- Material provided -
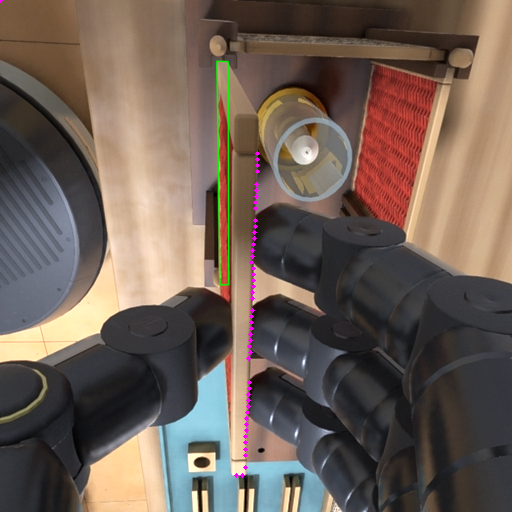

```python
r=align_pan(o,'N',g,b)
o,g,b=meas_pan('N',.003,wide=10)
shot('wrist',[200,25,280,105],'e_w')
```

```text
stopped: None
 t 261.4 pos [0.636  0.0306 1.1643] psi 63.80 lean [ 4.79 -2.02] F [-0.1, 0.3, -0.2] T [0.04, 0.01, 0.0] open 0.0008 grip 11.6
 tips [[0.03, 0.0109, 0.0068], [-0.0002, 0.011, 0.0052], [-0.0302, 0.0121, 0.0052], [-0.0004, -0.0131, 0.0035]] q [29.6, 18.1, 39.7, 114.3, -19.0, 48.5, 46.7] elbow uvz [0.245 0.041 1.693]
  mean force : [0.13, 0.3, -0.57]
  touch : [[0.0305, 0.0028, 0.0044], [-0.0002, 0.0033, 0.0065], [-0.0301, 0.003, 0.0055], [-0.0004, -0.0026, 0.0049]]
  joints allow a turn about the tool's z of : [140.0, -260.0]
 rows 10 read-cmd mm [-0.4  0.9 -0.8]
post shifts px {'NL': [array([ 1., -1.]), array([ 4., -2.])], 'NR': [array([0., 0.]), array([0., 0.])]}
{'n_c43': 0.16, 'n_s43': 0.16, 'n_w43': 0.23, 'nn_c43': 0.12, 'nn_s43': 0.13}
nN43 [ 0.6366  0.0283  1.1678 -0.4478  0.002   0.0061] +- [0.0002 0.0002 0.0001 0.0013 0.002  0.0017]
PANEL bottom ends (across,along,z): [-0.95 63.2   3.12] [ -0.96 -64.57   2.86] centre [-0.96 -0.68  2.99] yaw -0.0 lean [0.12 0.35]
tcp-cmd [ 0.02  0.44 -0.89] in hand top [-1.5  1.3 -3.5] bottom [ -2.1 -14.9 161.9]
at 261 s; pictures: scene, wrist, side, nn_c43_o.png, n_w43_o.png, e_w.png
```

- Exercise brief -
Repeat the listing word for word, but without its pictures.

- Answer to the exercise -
```python
r=align_pan(o,'N',g,b)
o,g,b=meas_pan('N',.003,wide=10)
shot('wrist',[200,25,280,105],'e_w')
```

```text
stopped: None
 t 261.4 pos [0.636  0.0306 1.1643] psi 63.80 lean [ 4.79 -2.02] F [-0.1, 0.3, -0.2] T [0.04, 0.01, 0.0] open 0.0008 grip 11.6
 tips [[0.03, 0.0109, 0.0068], [-0.0002, 0.011, 0.0052], [-0.0302, 0.0121, 0.0052], [-0.0004, -0.0131, 0.0035]] q [29.6, 18.1, 39.7, 114.3, -19.0, 48.5, 46.7] elbow uvz [0.245 0.041 1.693]
  mean force : [0.13, 0.3, -0.57]
  touch : [[0.0305, 0.0028, 0.0044], [-0.0002, 0.0033, 0.0065], [-0.0301, 0.003, 0.0055], [-0.0004, -0.0026, 0.0049]]
  joints allow a turn about the tool's z of : [140.0, -260.0]
 rows 10 read-cmd mm [-0.4  0.9 -0.8]
post shifts px {'NL': [array([ 1., -1.]), array([ 4., -2.])], 'NR': [array([0., 0.]), array([0., 0.])]}
{'n_c43': 0.16, 'n_s43': 0.16, 'n_w43': 0.23, 'nn_c43': 0.12, 'nn_s43': 0.13}
nN43 [ 0.6366  0.0283  1.1678 -0.4478  0.002   0.0061] +- [0.0002 0.0002 0.0001 0.0013 0.002  0.0017]
PANEL bottom ends (across,along,z): [-0.95 63.2   3.12] [ -0.96 -64.57   2.86] centre [-0.96 -0.68  2.99] yaw -0.0 lean [0.12 0.35]
tcp-cmd [ 0.02  0.44 -0.89] in hand top [-1.5  1.3 -3.5] bottom [ -2.1 -14.9 161.9]
at 261 s; pictures: scene, wrist, side, nn_c43_o.png, n_w43_o.png, e_w.png
```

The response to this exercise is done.